In Ontario (where we surveyed 1,000 respondents), the Liberals lead the Conservatives by four points in Toronto (40% to 36%) and 3-points in the region surrounding Toronto.


Today, 34% approve, and 47% disapprove of the performance of the federal government, largely unchanged from the end of November. Since July 2022, the federal government’s approval rating has hovered in a band between 33% and 38%.

Regionally, the government’s approval rating is 34% in BC, 24% in Alberta, 21% in Manitoba and Saskatchewan, 37% in Ontario, 36% in Quebec, and 35% in Atlantic Canada.


The top three issues of concern continue to be the rising cost of living (72% selected it as their top 3), healthcare (51%), and the economy (44%). Housing affordability and accessibility is not far behind in fourth at 41%.

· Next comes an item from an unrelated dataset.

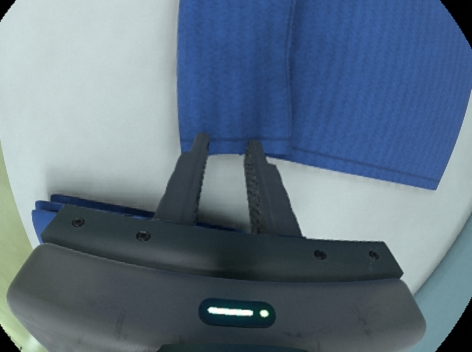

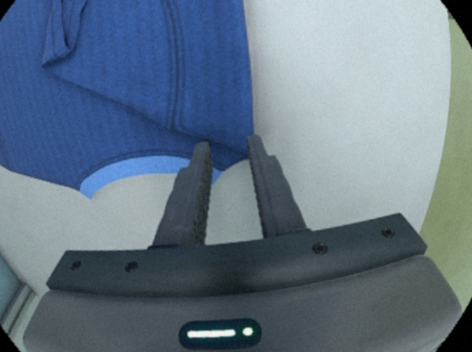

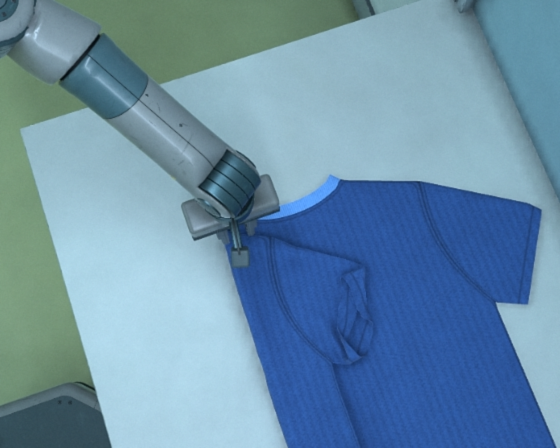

Since the end of November, there hasn’t been much change in the top issues with housing affordability rising 3-points and climate change and the environment dropping 3 points. Just about 1 in 4 Canadians rate climate change and the environment as a top issue.

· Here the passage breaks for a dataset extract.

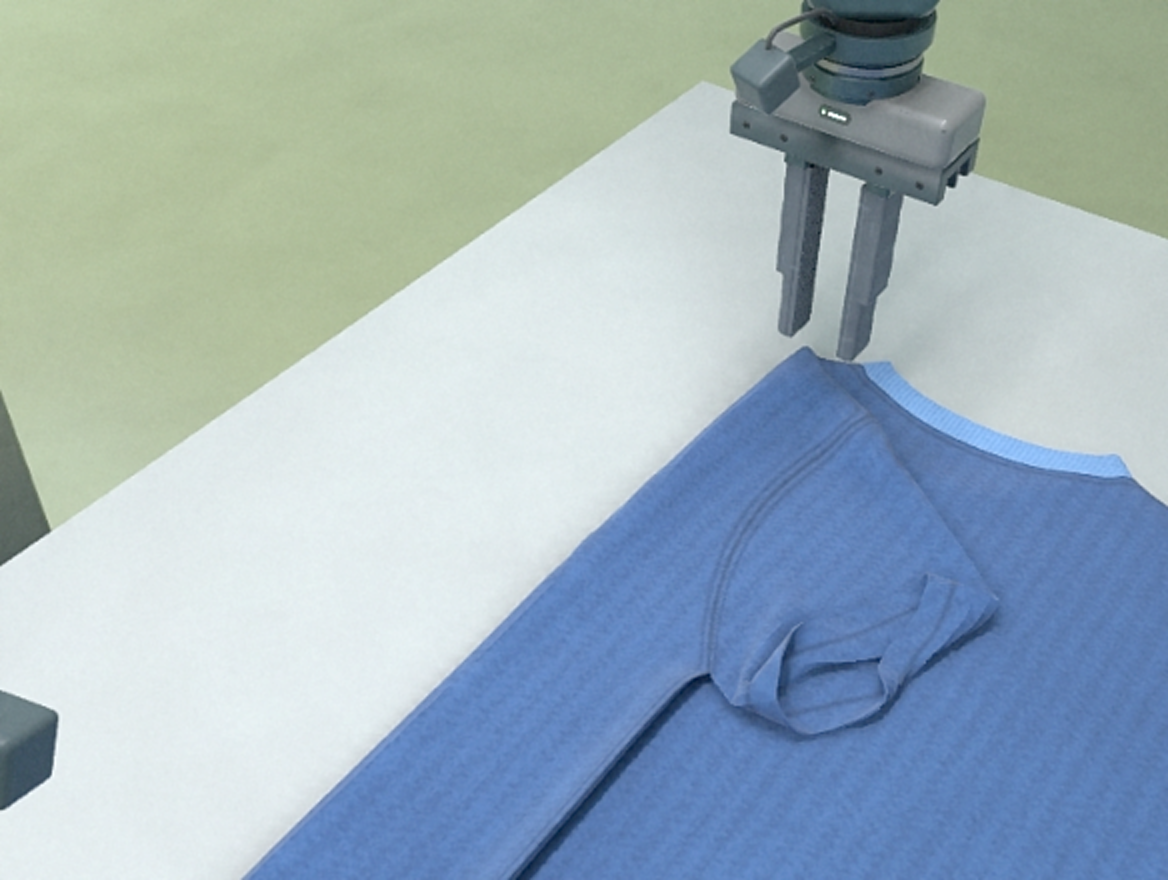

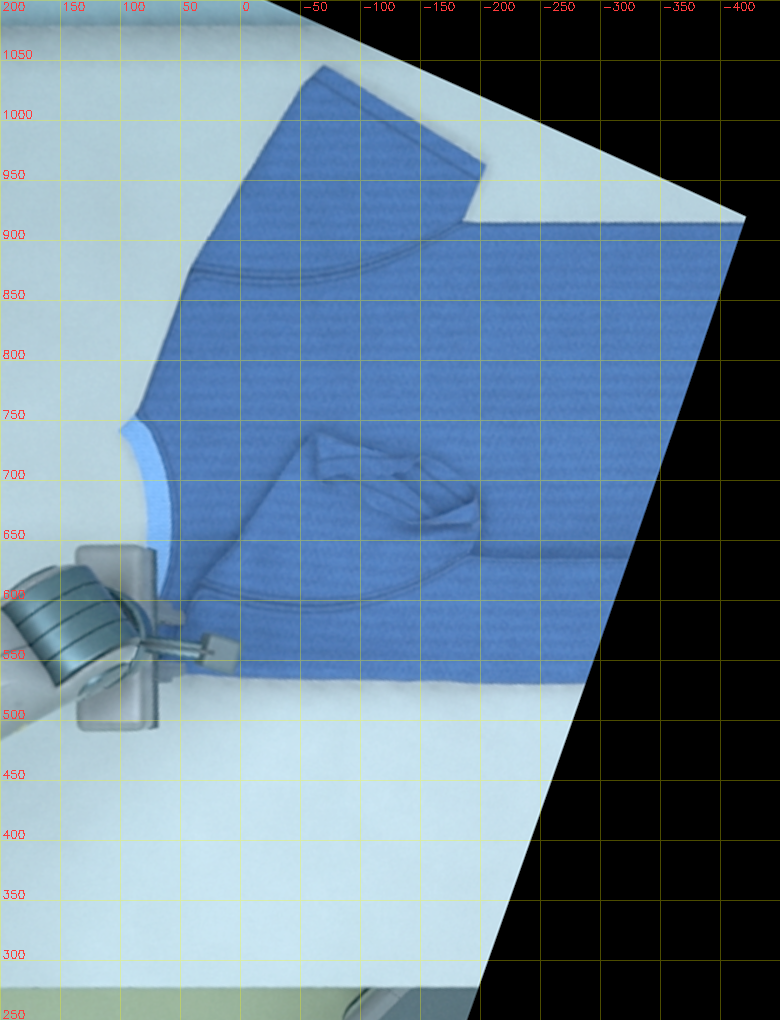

For Liberal Party supporters, the top issues are inflation (66%), healthcare (53%), the economy (42%), and housing (41%). They are 21 points more likely to rate climate change as a top issue than Conservative supporters (35% vs. 14%).

Conservative Party supporters rank inflation (80%), the economy (59%), healthcare (54%), and housing (36%) as the top issues of concern. Conservative supporters are 7-points more likely than Liberals to rate crime as a top issue (19% vs. 12%), 14-points more likely to rate “a lack of freedom” as a top issue (16% vs. 2%) and 17-points more likely to rate the economy as a top issue (59% vs. 42%) than the Liberals.

When asked which party would do the best on the issues they selected, the Conservatives lead on the economy (by 28 points over the Liberals), lack of freedom in Canada (45 to 9), and crime and public safety (40 to 17).

The Liberals are ahead of the Conservatives among those who rate the Russian invasion of Ukraine as a top issue (34 to 22).

On the top issue of the rising cost of living, the Conservatives have a substantial advantage over the other parties. 31% picked the Conservatives followed by the NDP at 17% and the Liberals at 16%.

The three main parties are within a few points of each other on healthcare while the NDP is eight points ahead of the Conservatives on housing affordability.


Today, 51% of Canadians definitely want to see a change in government while another 10% would like to see change but say it’s not that important to them. In contrast, 38% would like to see the Liberals re-elected but only 14% say they definitely want the Liberals re-elected.

Compared to the end of the 2021 federal election campaign, the intense desire for change is unchanged while those wanting to definitely see the Liberals re-elected is down 5-points.


Public feelings about Prime Minister Trudeau have stabilized but remain lower than at any point since 2015. The Prime Minister’s negatives stand at 49% – down from a peak of 51% – and up only a single point from last month.


For the last couple of years, Jagmeet Singh has been the most popular of the federal leaders, at one time his net rating was +21 (46% positive/25% negative). Since then, his positives have slid, and his negatives have risen. This latest result shows a slight improvement in his positives – up 2 points since the end of November.


Over the past two months, impressions of Pierre Poilievre have not changed much. His negatives are steady at 35% while his positives are down only slightly by 2 points to 29%


One of the things we are starting to track again is the preference for either Mr. Trudeau or Mr. Poilievre as Prime Minister. Today, 54% of Canadians would prefer Mr. Trudeau as Prime Minister while 46% would prefer Mr. Poilievre.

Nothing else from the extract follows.